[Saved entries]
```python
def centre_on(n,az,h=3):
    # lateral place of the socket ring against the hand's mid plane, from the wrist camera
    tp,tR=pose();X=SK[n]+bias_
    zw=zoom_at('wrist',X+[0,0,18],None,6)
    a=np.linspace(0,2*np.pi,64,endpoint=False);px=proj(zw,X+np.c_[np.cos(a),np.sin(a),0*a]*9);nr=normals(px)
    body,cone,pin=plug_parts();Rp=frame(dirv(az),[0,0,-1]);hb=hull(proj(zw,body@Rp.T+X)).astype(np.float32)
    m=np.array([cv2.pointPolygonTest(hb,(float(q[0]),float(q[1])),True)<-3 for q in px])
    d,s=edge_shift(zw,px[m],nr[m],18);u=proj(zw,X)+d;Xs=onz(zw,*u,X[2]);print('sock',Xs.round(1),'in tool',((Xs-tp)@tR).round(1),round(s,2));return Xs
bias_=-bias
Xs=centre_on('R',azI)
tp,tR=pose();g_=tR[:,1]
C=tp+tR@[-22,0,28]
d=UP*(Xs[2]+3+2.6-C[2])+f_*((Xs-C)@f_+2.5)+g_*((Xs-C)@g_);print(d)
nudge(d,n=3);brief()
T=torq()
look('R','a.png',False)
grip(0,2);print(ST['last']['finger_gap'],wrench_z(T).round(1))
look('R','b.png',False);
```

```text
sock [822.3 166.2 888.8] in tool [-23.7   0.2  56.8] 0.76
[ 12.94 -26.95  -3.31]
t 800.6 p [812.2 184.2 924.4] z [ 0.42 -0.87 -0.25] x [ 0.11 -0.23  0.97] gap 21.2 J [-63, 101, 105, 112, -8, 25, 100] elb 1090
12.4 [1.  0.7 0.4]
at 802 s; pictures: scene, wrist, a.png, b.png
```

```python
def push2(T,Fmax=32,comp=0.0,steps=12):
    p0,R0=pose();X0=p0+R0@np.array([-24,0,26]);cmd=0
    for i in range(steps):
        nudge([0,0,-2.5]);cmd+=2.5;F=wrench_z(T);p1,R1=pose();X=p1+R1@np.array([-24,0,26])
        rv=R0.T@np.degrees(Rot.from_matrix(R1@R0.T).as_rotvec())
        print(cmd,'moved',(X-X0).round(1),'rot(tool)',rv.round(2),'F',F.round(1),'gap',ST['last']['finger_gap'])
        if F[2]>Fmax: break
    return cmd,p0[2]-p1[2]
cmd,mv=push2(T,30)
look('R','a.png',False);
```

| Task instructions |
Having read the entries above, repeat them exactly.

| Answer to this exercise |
```python
def centre_on(n,az,h=3):
    # lateral place of the socket ring against the hand's mid plane, from the wrist camera
    tp,tR=pose();X=SK[n]+bias_
    zw=zoom_at('wrist',X+[0,0,18],None,6)
    a=np.linspace(0,2*np.pi,64,endpoint=False);px=proj(zw,X+np.c_[np.cos(a),np.sin(a),0*a]*9);nr=normals(px)
    body,cone,pin=plug_parts();Rp=frame(dirv(az),[0,0,-1]);hb=hull(proj(zw,body@Rp.T+X)).astype(np.float32)
    m=np.array([cv2.pointPolygonTest(hb,(float(q[0]),float(q[1])),True)<-3 for q in px])
    d,s=edge_shift(zw,px[m],nr[m],18);u=proj(zw,X)+d;Xs=onz(zw,*u,X[2]);print('sock',Xs.round(1),'in tool',((Xs-tp)@tR).round(1),round(s,2));return Xs
bias_=-bias
Xs=centre_on('R',azI)
tp,tR=pose();g_=tR[:,1]
C=tp+tR@[-22,0,28]
d=UP*(Xs[2]+3+2.6-C[2])+f_*((Xs-C)@f_+2.5)+g_*((Xs-C)@g_);print(d)
nudge(d,n=3);brief()
T=torq()
look('R','a.png',False)
grip(0,2);print(ST['last']['finger_gap'],wrench_z(T).round(1))
look('R','b.png',False);
```

```text
sock [822.3 166.2 888.8] in tool [-23.7   0.2  56.8] 0.76
[ 12.94 -26.95  -3.31]
t 800.6 p [812.2 184.2 924.4] z [ 0.42 -0.87 -0.25] x [ 0.11 -0.23  0.97] gap 21.2 J [-63, 101, 105, 112, -8, 25, 100] elb 1090
12.4 [1.  0.7 0.4]
at 802 s; pictures: scene, wrist, a.png, b.png
```

```python
def push2(T,Fmax=32,comp=0.0,steps=12):
    p0,R0=pose();X0=p0+R0@np.array([-24,0,26]);cmd=0
    for i in range(steps):
        nudge([0,0,-2.5]);cmd+=2.5;F=wrench_z(T);p1,R1=pose();X=p1+R1@np.array([-24,0,26])
        rv=R0.T@np.degrees(Rot.from_matrix(R1@R0.T).as_rotvec())
        print(cmd,'moved',(X-X0).round(1),'rot(tool)',rv.round(2),'F',F.round(1),'gap',ST['last']['finger_gap'])
        if F[2]>Fmax: break
    return cmd,p0[2]-p1[2]
cmd,mv=push2(T,30)
look('R','a.png',False);
```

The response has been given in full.